Los olores de una cafetería cercana se extendían por la calle, un aroma a tostadas, café y mantequilla que distribuía un extractor de humos en el aire frío y mojado. El sol, todavía oculto tras la curvatura del mundo, comenzaba a iluminar de un malva desvaído la panza de las nubes. Los coches pasaban agujereando con los faros una lluvia leve, como suspendida, submarina. Rebeca Dahlmann salió del portal de su edificio y echó a caminar calle arriba, envuelta en su abrigo, el paraguas verde plegado a un costado, todavía demasiado dormida para apercibirse de la lluvia espectral que dominaba la madrugada. Esperé medio oculto tras una esquina, el cuello del abrigo arriba y los ojos guiñados a la luz de la farola que perlaba el paisaje. Le concedí unos diez minutos y luego me posicioné cerca del portal. Tras otros diez minutos un hombre, con la expresión ausente de un sonámbulo, abrió la puerta para salir a trabajar y aproveché para colarme dentro del edificio. El hombre me dedicó una mirada de desconfianza, pero al ver las llaves que llevaba en la mano, como si me hubiera sorprendido justo antes de ir a abrir yo mismo la puerta, y mi sonrisa de buen vecino, se encogió de hombros y siguió a lo suyo, camino del trabajo y de la jornada del lunes.
Subí por las escaleras a oscuras y me detuve frente a la puerta del apartamento de Rebeca. Saqué la linternita de llavero y me la puse en la boca mientras buscaba el estuche de cuero con los juegos de ganzúas y tensores. Una vez introducidas las herramientas en la cerradura podía hacer el trabajo con los ojos cerrados, atento a cada clic, aplicando los movimientos sutiles y automáticos del arte. Las primeras lecciones las había recibido de mi abuelo, antes de cumplir diez años.
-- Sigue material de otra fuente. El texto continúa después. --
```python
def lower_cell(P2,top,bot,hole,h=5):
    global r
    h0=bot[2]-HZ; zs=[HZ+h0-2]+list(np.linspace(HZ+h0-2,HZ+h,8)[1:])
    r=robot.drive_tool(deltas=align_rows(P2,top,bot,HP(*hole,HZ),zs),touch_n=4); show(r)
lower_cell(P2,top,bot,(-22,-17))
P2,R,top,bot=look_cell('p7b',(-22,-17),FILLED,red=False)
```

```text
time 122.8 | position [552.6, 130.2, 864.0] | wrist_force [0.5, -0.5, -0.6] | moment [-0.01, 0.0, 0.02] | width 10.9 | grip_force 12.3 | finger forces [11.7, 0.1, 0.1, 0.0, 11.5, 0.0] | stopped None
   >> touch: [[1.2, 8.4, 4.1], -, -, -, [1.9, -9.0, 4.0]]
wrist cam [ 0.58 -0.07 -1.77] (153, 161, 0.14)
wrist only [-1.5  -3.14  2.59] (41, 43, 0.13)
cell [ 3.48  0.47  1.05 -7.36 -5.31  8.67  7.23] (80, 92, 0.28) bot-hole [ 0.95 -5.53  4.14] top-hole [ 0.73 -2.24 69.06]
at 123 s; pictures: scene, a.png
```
Manos infantiles toqueteando diversos candados y cerraduras, un muestrario de posibilidades en una mesa de trabajo llena tornos, limas y virutas de hierro, el tacto de la lija y el acero, el olor del acetileno quemado, escuchando con concentración obsesiva, hurgando con la ganzúa, girando el tensor en el momento justo, como si practicase para un futuro número de escapismo. El primer verano que pasé en la casa de los Pirineos, con el hombre alto y de rostro marcado por la garra de un jaguar, al que nunca había visto hasta entonces, ni en fotos, al que sólo se le había mencionado de pasada y con disgusto. Las primeras lecciones de allanamiento, como un juego, y la memorización de ciertos códigos secretos, ciertos pases mistéricos de manos, sólo útiles para reconocerse los iniciados entre la multitud. También fue el comienzo de la lenta renuncia de mi padre, viudo y demolido, en favor de mi abuelo, viudo y furioso.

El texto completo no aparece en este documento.